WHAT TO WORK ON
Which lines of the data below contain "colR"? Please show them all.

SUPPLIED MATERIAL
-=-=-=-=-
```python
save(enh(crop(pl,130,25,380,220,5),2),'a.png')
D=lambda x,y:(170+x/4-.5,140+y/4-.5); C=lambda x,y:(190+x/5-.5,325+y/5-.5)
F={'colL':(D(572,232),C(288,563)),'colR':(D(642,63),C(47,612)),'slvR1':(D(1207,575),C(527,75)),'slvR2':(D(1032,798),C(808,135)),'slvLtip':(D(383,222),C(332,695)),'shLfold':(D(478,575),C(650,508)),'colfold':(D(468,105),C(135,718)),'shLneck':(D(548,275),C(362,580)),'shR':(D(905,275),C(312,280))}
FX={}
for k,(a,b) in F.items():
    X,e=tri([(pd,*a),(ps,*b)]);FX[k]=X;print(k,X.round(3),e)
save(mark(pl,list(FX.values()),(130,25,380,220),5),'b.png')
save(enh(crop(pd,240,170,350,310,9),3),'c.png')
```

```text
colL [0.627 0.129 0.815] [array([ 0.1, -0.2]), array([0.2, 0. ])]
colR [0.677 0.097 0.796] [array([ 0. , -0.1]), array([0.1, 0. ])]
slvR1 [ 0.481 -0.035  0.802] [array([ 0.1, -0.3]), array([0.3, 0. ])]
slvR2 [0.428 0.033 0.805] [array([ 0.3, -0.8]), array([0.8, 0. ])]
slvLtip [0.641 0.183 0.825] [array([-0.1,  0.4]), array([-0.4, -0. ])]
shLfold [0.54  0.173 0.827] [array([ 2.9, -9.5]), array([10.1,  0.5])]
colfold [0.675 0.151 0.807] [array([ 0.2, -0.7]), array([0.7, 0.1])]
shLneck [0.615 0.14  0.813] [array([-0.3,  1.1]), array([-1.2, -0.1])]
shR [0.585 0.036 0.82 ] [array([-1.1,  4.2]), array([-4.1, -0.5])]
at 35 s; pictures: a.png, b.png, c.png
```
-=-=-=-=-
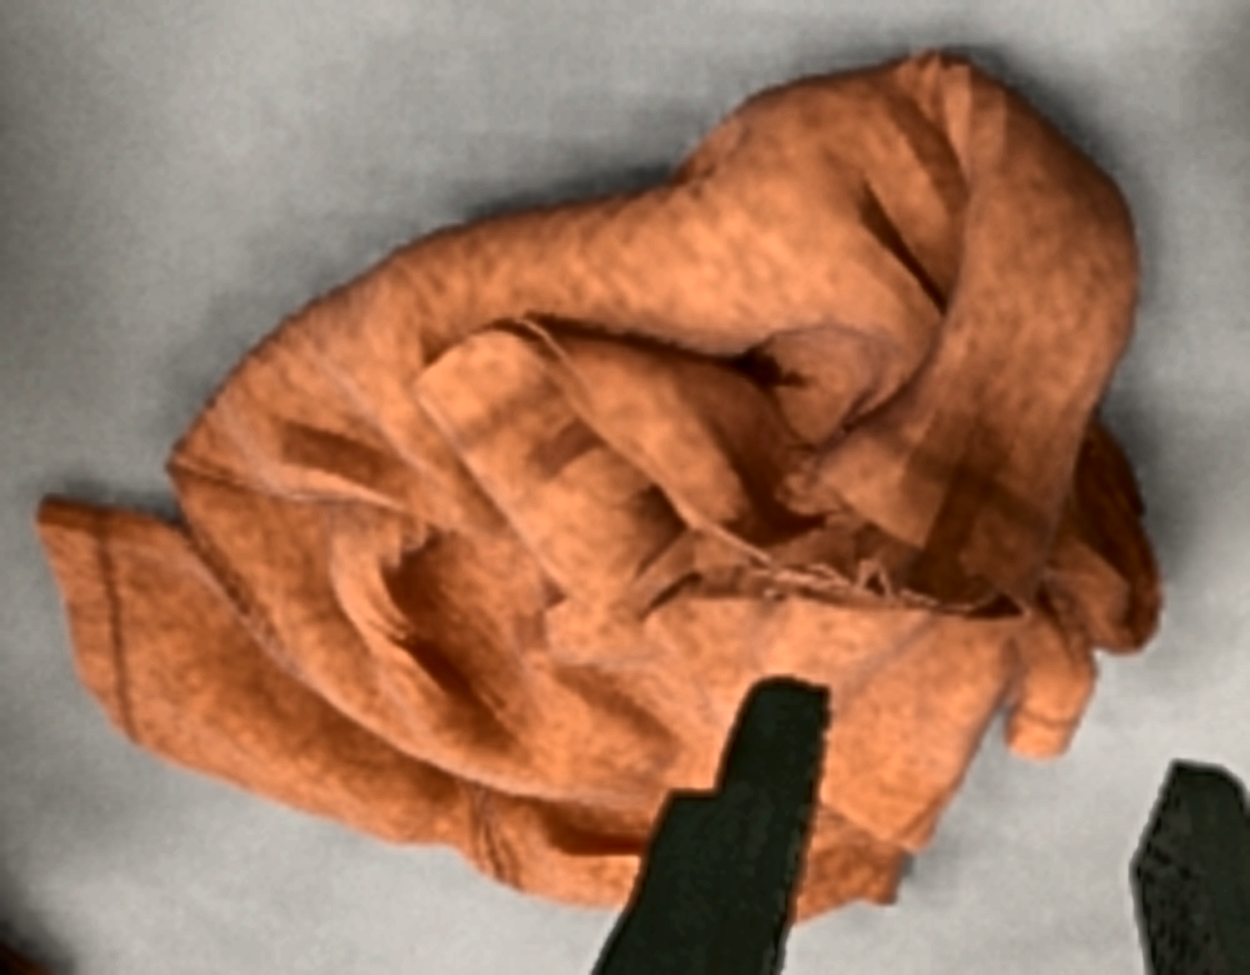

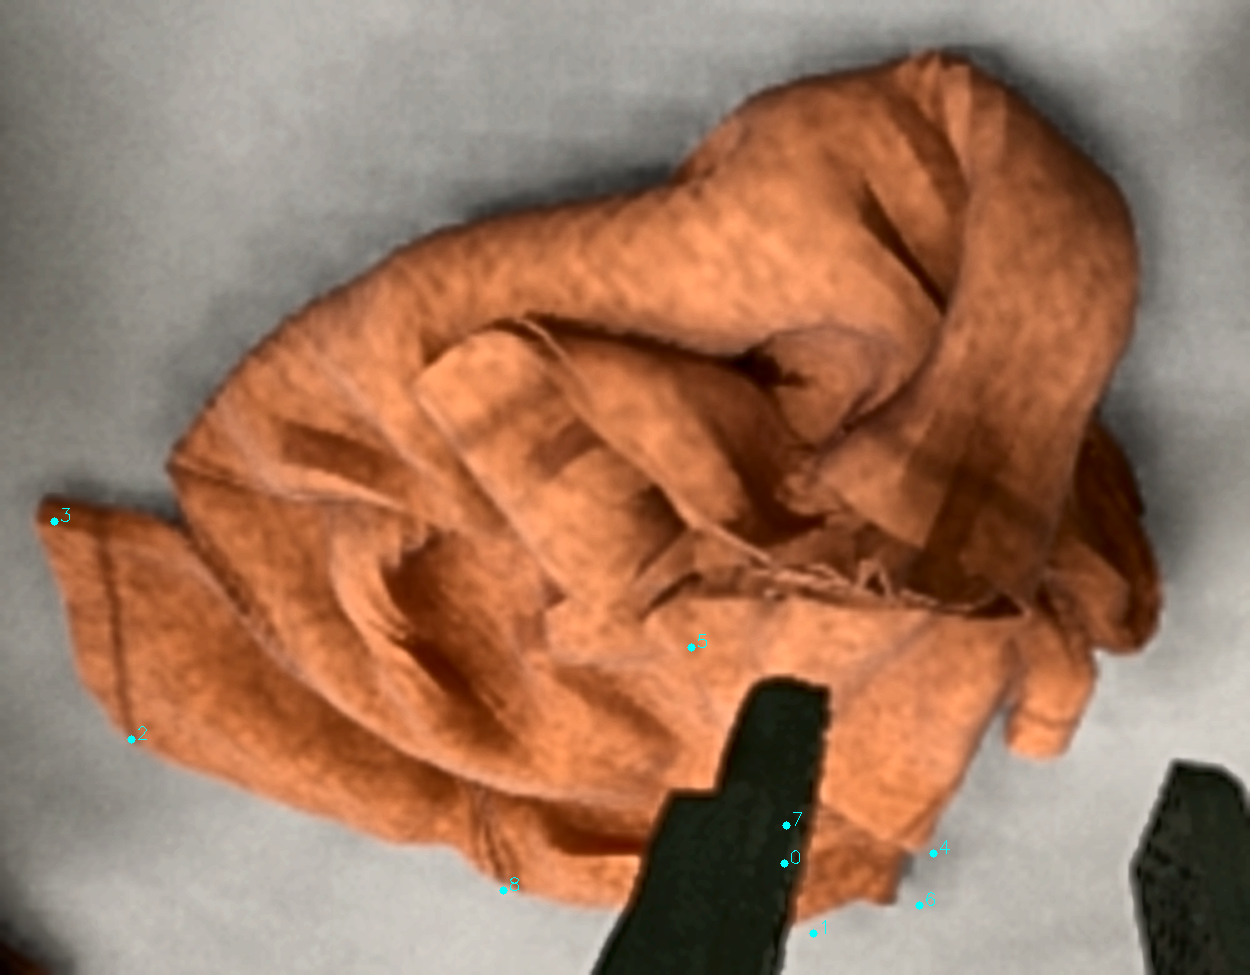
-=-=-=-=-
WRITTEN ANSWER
F={'colL':(D(572,232),C(288,563)),'colR':(D(642,63),C(47,612)),'slvR1':(D(1207,575),C(527,75)),'slvR2':(D(1032,798),C(808,135)),'slvLtip':(D(383,222),C(332,695)),'shLfold':(D(478,575),C(650,508)),'colfold':(D(468,105),C(135,718)),'shLneck':(D(548,275),C(362,580)),'shR':(D(905,275),C(312,280))}
colR [0.677 0.097 0.796] [array([ 0. , -0.1]), array([0.1, 0. ])]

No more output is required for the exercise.